Already, our state is home to the world’s two largest women’s prisons, and imprisons over 120,000 Californians throughout the state’s prisons, jails, and detention centers. Our prison healthcare system is under federal receivership. We cannot continue to throw good money after bad. The legislature passed AB 1539 to respond to urgent fiscal problems, and the CDCR’s recent petition denial obstructs legislative intent misses a unique win-win opportunity to move California in the right direction.

It is time to implement a common sense law, as evidenced by the broad support we received from the Los Angeles District Attorney’s Office, the California Catholic Conference, the Prison Law Office, the Coalition for Effective Public Safety, Legal Services for Prisoners with Children, the Union of American Physicians and Dentists, Breast Cancer Action, AIDS Healthcare Foundation, amongst many others.

Our state continues to face difficult budget cuts and growing numbers of people in prison. The Board of Parole hearings must decide whether it will uphold that set forth in the statute and take this opportunity for our state to benefit California families and taxpayers across the state, or whether it will support the CDCR’s choice to continue to imprison and provide medical care for persons in prison who pose no threat to public safety and cost millions of public dollars to care for in prison.

Ann Nisenson is a legal advocate and Vanessa Huang is the policy director at Justice Now, an Oakland-based organization that advocates for the legal and human rights of people in California’s women’s prisons.

Posted on June 16, 2008

Comments

This is how dum calif lawmaker are!!!.. DUM..

Posted by: demc at June 16, 2008 09:34 AM

I don't think the prisoner was "brain dead" since that is dead.
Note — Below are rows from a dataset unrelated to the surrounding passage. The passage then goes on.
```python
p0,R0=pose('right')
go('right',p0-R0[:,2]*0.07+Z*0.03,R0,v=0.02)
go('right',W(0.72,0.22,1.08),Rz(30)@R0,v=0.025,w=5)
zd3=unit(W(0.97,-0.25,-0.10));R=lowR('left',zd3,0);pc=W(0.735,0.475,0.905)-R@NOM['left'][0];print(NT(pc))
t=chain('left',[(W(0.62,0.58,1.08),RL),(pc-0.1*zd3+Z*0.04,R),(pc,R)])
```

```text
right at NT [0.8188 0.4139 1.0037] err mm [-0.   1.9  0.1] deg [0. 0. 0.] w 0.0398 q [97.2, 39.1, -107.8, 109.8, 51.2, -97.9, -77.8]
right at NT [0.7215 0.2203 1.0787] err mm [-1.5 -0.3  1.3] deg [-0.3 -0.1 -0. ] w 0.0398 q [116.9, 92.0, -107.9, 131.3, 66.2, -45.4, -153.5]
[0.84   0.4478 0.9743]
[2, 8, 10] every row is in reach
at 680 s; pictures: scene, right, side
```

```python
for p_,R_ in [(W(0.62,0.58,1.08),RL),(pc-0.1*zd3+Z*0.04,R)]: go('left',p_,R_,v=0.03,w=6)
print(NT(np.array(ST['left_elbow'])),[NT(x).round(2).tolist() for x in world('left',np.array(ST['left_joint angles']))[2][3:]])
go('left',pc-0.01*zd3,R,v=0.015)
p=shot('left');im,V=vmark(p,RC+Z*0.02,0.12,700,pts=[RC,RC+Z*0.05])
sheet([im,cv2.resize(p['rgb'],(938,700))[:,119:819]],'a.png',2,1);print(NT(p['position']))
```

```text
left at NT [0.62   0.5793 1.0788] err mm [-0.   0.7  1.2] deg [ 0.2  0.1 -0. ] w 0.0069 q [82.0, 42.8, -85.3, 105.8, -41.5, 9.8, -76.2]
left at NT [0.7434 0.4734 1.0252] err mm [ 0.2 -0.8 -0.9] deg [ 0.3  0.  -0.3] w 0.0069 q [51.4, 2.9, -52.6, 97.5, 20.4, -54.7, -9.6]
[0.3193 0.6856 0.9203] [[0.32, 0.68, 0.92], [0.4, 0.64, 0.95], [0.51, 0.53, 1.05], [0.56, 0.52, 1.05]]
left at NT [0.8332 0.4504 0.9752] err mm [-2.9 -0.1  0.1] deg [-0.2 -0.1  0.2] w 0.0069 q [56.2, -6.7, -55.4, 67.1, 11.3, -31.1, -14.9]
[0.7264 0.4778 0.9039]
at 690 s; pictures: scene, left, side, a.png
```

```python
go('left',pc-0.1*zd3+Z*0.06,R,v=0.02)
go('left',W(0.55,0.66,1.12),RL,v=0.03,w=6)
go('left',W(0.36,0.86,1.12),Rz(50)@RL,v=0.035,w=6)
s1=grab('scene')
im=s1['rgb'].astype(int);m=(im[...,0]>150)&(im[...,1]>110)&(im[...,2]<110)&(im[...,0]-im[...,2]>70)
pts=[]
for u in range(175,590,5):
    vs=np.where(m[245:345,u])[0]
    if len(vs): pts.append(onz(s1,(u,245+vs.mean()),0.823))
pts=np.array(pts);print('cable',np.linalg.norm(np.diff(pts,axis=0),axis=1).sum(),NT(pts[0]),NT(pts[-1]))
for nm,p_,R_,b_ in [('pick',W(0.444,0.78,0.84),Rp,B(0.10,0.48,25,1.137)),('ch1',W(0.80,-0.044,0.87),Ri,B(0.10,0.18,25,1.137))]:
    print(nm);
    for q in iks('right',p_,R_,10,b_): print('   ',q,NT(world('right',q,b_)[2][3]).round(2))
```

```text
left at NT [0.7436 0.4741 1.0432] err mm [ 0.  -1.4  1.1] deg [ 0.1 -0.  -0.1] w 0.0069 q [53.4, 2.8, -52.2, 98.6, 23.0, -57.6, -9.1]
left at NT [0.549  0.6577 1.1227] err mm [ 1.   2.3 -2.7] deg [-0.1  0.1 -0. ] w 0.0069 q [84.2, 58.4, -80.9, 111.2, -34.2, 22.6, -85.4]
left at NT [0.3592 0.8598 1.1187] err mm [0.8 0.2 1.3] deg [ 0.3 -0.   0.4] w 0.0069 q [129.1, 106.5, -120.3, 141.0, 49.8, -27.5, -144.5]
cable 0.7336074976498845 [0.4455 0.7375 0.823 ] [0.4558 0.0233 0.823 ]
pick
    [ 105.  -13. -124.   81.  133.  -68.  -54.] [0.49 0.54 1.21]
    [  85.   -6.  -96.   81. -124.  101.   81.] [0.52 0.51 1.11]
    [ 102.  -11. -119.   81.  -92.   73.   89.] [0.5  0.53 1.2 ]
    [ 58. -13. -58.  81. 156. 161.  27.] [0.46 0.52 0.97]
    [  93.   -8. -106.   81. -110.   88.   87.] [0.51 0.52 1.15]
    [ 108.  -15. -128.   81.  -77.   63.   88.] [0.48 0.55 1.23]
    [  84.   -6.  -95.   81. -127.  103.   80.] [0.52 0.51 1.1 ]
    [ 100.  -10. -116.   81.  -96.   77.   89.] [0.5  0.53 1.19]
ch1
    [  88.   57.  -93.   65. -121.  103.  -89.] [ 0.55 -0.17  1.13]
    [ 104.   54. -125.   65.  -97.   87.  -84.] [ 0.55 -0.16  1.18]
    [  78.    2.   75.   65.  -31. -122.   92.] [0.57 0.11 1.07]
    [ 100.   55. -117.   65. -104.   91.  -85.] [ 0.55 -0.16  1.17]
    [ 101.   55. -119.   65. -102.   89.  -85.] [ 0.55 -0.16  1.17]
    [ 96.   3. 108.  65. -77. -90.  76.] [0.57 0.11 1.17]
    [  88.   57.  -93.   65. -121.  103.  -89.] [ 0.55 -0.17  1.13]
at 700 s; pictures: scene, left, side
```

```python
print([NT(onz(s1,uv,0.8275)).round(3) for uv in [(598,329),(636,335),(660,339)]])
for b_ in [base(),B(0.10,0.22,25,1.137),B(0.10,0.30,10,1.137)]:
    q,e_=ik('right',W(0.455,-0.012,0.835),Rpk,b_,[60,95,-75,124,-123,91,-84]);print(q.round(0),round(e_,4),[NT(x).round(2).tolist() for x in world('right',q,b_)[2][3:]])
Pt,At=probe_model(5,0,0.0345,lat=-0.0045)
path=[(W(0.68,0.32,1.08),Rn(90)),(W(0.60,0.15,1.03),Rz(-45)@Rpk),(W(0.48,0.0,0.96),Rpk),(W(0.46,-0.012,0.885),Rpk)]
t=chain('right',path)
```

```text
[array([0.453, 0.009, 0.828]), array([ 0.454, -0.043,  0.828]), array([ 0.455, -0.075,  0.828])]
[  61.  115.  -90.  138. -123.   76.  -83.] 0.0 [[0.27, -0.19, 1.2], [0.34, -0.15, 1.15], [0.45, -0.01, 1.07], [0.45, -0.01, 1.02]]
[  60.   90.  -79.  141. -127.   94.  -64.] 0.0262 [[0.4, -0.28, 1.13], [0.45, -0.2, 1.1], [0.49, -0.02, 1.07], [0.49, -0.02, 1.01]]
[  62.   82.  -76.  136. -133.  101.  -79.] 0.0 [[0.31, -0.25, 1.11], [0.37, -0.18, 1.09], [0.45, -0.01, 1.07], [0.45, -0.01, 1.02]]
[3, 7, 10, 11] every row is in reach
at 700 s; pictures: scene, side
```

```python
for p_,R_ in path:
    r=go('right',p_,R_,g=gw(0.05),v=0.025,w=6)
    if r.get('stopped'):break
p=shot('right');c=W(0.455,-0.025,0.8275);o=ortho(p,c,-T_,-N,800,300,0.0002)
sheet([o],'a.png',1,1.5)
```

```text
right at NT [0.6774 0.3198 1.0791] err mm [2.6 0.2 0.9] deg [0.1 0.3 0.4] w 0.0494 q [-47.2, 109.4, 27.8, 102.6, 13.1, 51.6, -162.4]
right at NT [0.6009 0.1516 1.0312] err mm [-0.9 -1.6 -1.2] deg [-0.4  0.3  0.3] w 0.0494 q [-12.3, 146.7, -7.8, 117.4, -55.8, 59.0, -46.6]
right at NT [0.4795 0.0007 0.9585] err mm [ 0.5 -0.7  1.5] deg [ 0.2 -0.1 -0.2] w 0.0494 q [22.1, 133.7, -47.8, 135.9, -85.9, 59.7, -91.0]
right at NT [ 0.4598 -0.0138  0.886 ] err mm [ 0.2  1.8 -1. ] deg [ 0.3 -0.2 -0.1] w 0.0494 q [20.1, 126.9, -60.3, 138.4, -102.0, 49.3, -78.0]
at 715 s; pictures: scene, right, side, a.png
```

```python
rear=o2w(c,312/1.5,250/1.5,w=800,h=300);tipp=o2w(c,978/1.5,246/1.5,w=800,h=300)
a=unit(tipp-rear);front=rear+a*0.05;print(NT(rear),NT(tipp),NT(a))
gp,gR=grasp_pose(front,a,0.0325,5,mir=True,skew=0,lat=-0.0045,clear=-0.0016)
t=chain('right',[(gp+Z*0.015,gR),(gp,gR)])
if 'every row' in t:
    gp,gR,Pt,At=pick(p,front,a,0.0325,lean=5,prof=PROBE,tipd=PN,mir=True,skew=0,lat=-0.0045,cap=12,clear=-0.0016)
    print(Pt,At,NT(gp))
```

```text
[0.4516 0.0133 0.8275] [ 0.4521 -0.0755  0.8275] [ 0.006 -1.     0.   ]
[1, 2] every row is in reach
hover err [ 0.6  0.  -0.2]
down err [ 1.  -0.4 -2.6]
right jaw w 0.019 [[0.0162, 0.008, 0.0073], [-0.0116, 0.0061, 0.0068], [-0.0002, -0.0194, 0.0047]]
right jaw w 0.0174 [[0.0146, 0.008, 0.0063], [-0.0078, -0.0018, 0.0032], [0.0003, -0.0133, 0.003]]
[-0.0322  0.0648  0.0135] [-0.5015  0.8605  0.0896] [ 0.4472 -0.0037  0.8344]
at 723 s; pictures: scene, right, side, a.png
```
He was probably in a persistent vegetative state, which is alive. It is important to use properly descriptive terms.

I agree he should be released, but his care will still be the responsibility of the state under Medical.

Posted by: Wesley J. Smith at June 16, 2008 11:41 AM

Great. Post.

It just boggles the mind how outrageous prison spending is. How do they get all this money???

Posted by: Tolman Hall at June 16, 2008 09:56 PM


The will of California taxpayers,does this mean anything to the Director of the CDCR or Arnold. At present 100 percent of those eligible for compassioate release have been denied.
What is Arnold going to do about this.
One of many that should be released; Mr. Martinez is the “poster child” for why AB1539 was passed. He was stabbed in the back of the neck while in prison, resulting in quadriplegia which exacerbates his pre-existing diabetes. His complex, labor intensive care requires 24-hour nursing staff, 7 days a week, provided by a dysfunctional health care system currently operating under federal receivership. Though unable to swat a fly off his nose, let alone pose a threat to society, prison guards are paid to observe Mr. Martinez day and night. The astronomical costs for PMI prisoners will rise predictably as the body deteriorates and inevitably fails.

According to Ken Karan, attorney for the Martinez family, “Governor Schwarzenegger should enforce the law. Mr. Martinez is the poster child for why AB 1539 was enacted. Even prison authorities admit that he is permanently medically incapacitated and eligible for release. The legislature expects BPH to follow the law in its recommendations to the court. Clearly there is no legal basis for prison authorities’ attempt to apply criteria not found in the law, and Mr. Martinez should be released.”